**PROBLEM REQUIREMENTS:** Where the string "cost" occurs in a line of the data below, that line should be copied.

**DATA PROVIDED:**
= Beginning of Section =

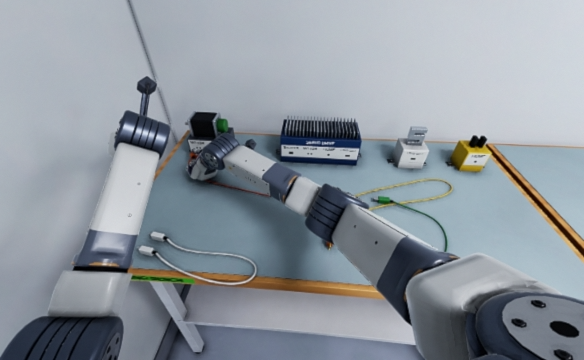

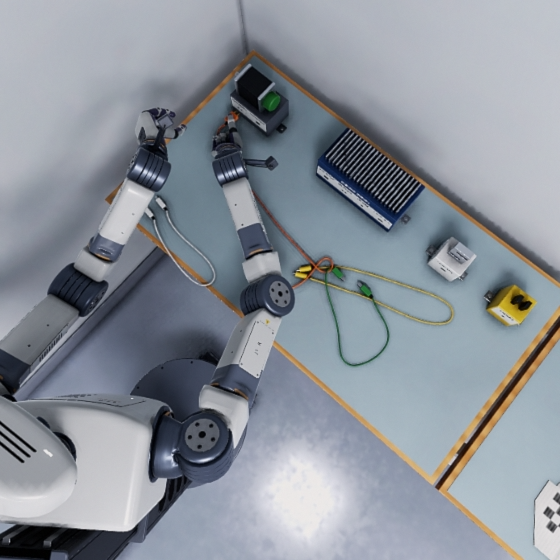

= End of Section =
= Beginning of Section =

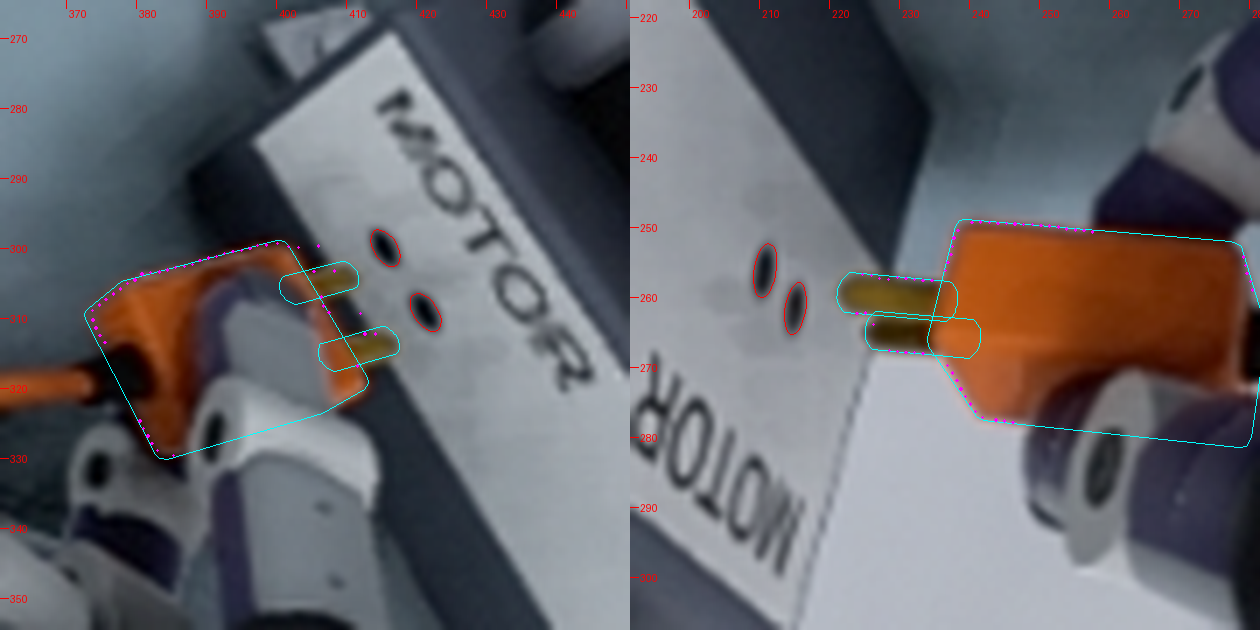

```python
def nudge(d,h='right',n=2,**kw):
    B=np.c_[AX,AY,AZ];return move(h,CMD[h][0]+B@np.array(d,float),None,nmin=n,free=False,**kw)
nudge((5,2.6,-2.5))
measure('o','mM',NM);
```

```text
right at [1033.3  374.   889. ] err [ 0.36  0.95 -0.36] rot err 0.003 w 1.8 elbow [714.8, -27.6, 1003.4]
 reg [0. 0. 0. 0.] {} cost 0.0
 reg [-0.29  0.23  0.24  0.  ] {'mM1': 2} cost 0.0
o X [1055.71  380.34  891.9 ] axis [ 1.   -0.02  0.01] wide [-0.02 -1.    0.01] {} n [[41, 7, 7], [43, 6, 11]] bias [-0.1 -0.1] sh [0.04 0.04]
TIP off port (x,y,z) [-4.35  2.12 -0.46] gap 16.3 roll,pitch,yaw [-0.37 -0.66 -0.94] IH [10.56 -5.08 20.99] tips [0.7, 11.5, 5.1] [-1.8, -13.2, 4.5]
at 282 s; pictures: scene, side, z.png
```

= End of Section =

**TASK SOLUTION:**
 reg [0. 0. 0. 0.] {} cost 0.0
 reg [-0.29  0.23  0.24  0.  ] {'mM1': 2} cost 0.0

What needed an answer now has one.